I am actually going to try to support both 3.5 and 4e, which I just started working into the db (database) side of things.  I am providing a demo of the program so you can see where I am going with this as far as layout is concerned.  It obviously doesn’t do anything yet, since I am still architecting the database.  Here are some details about the program:

  • Mad Brew Labs’ D&D Combat Manager v0.1
  • Languages: C#, XAML, LINQ, XML
  • Operating System: Windows XP SP3 & Windows Vista
  • Platform: Microsoft .NET 3.5 with SP1 (WPF & SQL Express)

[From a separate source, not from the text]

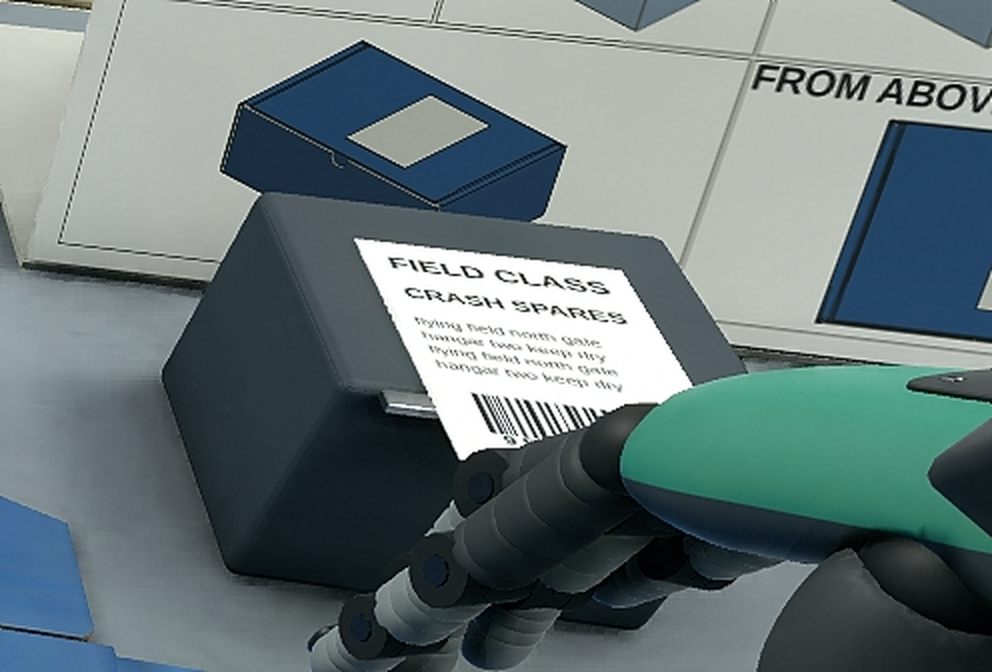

If the program ever becomes desirable for Mac and Linux users, I am afraid they are out of luck.  At least until Mono catches up with all the features I am using from .NET 3.5.  Even then, I do not know if I would want to attempt the conversion, but I might be willing to open source the project so some other ambitious person can.

Goals

I have several goals in mind for this piece of software.  I want to be able to support more than one combat at a time, so this means making the data persistent.  This means I needed some method of storing said data, so I am going with MS SQL Server Express.  It packs a lot power and I can incorporate it into the app.

Eventually I want the program to be able to export and import encounters.  This will of course mean developing an XML schema, which will be cake once I finish the SQL Express schema.  However, I am designing the db with expansion in mind, since at some point I might want to create a suite of tools.  So I will need separate import/export files for characters, monsters, and spells.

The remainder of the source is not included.